Mas eis que o filho caçula alcança os 16 anos, justamente com a descoberta de interesse por sexo oposto. Namoradeiro dos bons, como se dizia. Seu pai ainda falava orgulhosamente: “que bom que o garoto envergou por esse caminho”, sorria escondido, se urinava de tanto rir, para ele o homem tinha que ser dessa maneira. Mas foi então que a honestidade de Dona Farina começou a correr risco. Cada dia, cada ação do caçula, riscava a sua dignidade.

Havia fila para falar com ele, colegas, vizinhas. Uma amiga vizinha perguntava por ele: “não está!” dizia a mãe. Para onde foi? Dona Farina não era de mentir, nem de brincadeira, mas era obrigada a faltar com a verdade. Então fechava os olhos, com uma voz sumida dizia inverdades, em seguida fazia o sinal da cruz e murmurava uma oração. “Ele saiu!”. O menino não havia saído coisa nenhuma, estava com outra namorada.
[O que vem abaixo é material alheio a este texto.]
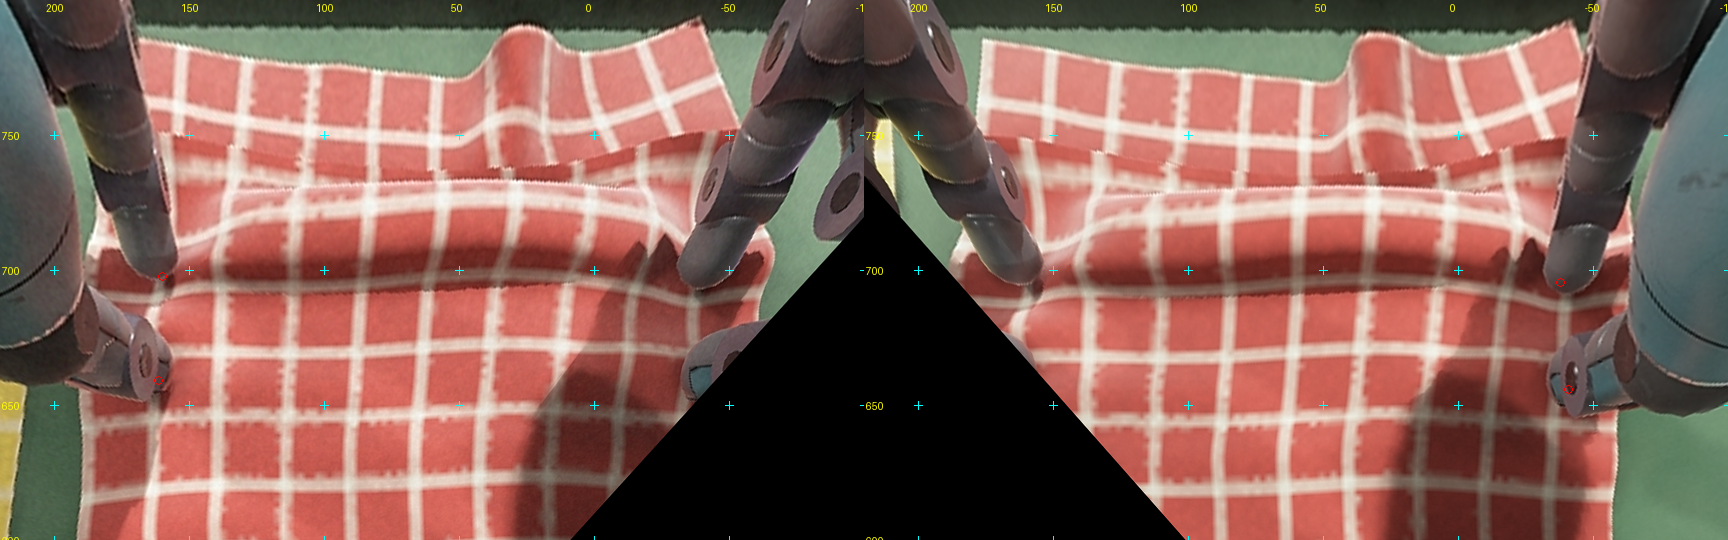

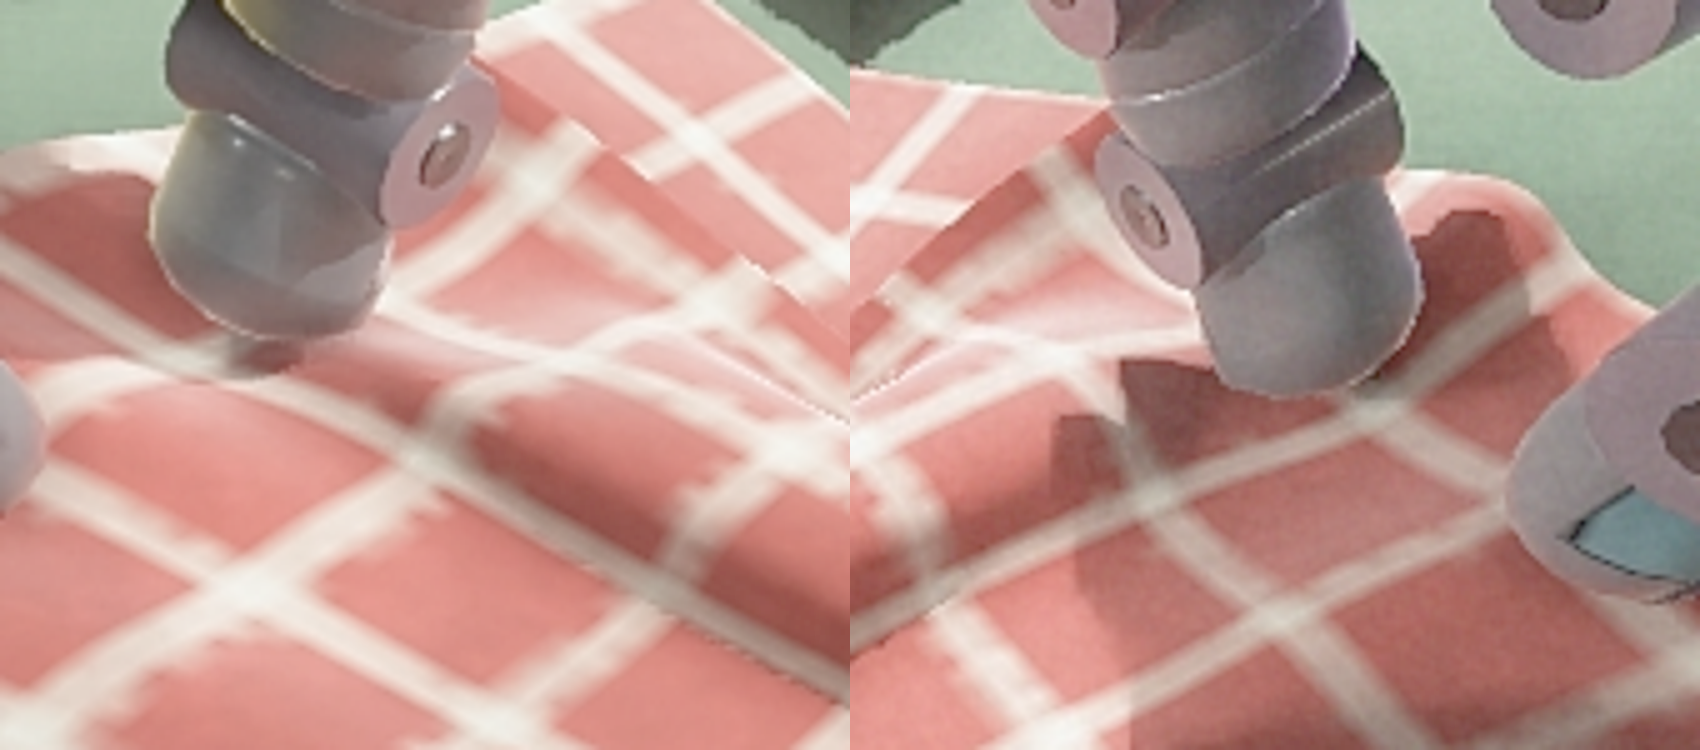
Dona farina não saía mais de casa. Andava de cabeça baixa a resmungar. Até que num belo dia, preocupada com sua dignidade já desgastada e muito arranhada, a parecer desgostada da vida, mandou comprar uma corda, fez nó. Andou pelo quintal para arranjar um suporte forte, amarrou a corda na viga. Testou. Estava firme. A corda ficou uma semana pendurada, enquanto a galera ansiosa espiava-a. Sua tristeza não era segredo, um mês depois comprou um cachorro, com quem passou a compartilhar o seu tempo.